METHODOLOGY

Integrated Transport and Health Impacts Model (ITHIM), developed in 2010, is an open‐source tool that incorporates the peer‐reviewed science with a web‐accessible engine capable of inputting calibration and scenario data to generate quantitative health impact estimates. The activity‐based ITHIM estimates potential impacts of CAVs on human health by considering changes in travel demand and levels of physical activity, with features that enable users to specify different calibration data sources such as survey or travel models.  ITHIM measures the burden of disease in the unit of Disability‐Adjusted Life Years (DALYs), which is a sum of Years of Life Lost due to premature death and Years of Living with Disability (YLD).

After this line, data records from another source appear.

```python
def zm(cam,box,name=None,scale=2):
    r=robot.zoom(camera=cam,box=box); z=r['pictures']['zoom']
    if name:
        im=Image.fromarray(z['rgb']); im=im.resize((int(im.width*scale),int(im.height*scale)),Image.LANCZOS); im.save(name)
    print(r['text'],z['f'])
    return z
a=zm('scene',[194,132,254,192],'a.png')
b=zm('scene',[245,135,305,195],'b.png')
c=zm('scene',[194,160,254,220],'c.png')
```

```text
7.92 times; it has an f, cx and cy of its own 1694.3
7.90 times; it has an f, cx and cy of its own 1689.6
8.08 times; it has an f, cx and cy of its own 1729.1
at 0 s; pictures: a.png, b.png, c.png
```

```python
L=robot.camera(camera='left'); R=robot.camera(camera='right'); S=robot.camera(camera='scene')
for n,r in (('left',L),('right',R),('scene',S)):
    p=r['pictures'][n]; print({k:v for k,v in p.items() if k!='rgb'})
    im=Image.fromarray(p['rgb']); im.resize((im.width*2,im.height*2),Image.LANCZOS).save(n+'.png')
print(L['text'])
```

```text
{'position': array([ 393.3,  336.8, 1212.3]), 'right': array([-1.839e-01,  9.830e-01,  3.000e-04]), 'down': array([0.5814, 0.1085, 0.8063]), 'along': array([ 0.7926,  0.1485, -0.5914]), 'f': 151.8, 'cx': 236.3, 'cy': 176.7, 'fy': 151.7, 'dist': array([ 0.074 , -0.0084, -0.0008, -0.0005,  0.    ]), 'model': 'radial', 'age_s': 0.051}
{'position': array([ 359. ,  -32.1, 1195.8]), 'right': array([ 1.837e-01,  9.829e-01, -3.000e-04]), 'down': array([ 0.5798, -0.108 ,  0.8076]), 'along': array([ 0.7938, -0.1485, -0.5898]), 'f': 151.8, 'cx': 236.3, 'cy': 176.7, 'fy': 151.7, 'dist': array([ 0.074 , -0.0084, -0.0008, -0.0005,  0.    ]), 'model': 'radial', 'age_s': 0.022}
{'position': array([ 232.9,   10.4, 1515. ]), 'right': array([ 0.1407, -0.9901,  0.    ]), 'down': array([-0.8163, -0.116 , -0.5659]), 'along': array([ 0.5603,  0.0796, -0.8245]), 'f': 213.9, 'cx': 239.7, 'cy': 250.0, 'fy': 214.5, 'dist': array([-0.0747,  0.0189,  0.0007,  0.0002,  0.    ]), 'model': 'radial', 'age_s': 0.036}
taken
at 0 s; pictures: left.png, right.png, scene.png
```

For the baseline scenario, the DALYs were obtained from the Global Burden of Disease database for the United States in 2010 and scaled to the Bay Area population. To estimate vehicular carbon emissions, ITHIM takes emission rates from California Emissions Rates database and multiplies by per capita car Vehicle Miles Traveled (VMT) and the scenario population. In this study, the years 2010 and 2040 were considered as the base and Automated Vehicle (AV) scenario years, respectively.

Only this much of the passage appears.